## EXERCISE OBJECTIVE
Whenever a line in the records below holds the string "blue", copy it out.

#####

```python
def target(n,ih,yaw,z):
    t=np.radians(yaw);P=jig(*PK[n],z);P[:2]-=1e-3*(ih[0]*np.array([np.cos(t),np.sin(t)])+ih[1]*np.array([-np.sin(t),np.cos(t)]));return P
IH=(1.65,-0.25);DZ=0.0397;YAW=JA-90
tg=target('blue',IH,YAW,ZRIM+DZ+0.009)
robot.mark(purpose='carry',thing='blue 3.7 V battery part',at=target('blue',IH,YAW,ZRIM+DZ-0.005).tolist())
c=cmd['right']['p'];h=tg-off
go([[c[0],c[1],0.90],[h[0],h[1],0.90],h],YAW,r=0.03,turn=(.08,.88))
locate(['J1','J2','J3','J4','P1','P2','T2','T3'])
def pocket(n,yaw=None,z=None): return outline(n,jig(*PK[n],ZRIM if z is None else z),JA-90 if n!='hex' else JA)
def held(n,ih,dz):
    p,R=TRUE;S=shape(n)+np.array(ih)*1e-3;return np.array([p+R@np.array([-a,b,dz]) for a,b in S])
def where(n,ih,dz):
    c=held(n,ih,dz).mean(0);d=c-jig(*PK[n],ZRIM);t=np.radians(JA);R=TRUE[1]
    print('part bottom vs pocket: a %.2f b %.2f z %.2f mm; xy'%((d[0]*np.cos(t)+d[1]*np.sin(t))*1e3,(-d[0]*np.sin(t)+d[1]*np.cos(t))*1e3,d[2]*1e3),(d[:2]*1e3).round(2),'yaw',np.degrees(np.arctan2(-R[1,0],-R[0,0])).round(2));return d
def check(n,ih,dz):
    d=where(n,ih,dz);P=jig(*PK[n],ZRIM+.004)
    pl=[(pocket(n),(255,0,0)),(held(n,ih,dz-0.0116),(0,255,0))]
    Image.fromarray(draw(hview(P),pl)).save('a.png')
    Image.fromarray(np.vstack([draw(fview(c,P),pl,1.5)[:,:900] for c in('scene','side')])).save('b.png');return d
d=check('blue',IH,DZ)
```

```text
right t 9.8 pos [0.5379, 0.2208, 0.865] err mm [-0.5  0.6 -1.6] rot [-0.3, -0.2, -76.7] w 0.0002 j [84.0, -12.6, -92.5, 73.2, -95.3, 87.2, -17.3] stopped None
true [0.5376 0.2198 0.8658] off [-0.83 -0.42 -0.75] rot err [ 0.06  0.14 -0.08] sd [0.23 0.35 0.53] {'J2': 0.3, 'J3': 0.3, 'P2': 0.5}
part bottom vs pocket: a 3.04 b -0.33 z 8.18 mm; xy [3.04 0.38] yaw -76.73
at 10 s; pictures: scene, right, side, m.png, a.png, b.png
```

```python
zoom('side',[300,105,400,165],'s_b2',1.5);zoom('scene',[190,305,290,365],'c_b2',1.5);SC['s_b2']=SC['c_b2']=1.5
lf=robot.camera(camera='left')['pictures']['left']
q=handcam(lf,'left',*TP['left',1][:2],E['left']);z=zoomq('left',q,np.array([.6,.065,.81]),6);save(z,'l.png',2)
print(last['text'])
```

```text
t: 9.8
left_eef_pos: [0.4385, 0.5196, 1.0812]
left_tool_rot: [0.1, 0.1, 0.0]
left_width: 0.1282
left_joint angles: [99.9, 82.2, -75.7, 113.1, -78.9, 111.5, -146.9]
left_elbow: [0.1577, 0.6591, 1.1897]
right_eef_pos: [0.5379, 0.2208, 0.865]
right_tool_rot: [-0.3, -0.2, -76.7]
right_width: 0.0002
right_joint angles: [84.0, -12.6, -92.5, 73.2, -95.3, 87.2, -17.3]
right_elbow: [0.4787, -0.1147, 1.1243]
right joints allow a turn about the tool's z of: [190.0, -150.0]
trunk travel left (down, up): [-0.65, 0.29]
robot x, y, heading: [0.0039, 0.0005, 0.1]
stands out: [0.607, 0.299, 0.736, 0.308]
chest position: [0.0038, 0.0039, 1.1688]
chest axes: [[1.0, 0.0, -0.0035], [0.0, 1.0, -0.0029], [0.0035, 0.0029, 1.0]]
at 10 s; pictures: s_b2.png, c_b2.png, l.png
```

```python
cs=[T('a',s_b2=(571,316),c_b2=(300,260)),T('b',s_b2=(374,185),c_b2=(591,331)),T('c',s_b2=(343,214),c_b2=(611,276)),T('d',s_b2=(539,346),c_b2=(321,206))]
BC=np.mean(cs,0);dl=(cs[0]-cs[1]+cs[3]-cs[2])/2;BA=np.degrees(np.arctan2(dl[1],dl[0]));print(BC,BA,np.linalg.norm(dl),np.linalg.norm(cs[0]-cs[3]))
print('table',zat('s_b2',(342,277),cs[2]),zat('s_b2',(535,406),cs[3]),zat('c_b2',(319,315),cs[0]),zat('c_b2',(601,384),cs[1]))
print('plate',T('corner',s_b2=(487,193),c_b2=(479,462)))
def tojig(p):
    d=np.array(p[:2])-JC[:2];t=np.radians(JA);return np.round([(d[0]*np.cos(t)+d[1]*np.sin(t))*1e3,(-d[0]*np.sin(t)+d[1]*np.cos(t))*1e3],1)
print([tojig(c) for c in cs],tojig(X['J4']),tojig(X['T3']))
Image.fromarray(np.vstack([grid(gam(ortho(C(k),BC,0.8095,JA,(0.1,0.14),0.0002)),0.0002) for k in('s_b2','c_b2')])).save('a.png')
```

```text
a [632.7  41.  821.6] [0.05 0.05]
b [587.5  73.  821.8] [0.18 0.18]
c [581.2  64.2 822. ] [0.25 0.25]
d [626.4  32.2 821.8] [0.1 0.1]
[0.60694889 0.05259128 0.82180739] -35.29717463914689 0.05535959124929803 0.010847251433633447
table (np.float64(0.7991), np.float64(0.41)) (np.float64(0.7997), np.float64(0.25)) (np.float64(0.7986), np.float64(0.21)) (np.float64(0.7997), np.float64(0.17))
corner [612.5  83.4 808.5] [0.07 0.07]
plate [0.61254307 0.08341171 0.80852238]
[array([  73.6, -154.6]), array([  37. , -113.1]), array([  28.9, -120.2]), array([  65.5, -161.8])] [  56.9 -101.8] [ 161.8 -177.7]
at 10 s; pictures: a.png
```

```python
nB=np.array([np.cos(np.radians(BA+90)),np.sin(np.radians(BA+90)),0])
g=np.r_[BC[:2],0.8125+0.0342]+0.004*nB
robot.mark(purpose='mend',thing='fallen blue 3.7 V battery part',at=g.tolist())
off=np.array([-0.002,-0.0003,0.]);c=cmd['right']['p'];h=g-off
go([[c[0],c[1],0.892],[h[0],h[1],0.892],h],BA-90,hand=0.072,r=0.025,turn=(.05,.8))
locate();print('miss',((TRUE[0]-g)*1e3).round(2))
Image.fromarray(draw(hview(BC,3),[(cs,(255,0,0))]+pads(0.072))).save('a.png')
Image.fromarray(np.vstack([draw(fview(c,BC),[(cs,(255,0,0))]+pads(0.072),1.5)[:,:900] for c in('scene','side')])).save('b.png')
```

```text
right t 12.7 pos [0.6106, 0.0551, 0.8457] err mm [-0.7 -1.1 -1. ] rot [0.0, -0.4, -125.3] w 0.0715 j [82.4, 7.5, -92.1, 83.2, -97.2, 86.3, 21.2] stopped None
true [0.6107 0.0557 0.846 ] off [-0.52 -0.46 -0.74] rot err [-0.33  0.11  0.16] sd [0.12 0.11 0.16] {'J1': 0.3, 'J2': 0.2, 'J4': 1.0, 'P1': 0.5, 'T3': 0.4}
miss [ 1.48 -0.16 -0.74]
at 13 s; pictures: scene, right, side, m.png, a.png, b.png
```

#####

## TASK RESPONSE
tg=target('blue',IH,YAW,ZRIM+DZ+0.009)
robot.mark(purpose='carry',thing='blue 3.7 V battery part',at=target('blue',IH,YAW,ZRIM+DZ-0.005).tolist())
d=check('blue',IH,DZ)
robot.mark(purpose='mend',thing='fallen blue 3.7 V battery part',at=g.tolist())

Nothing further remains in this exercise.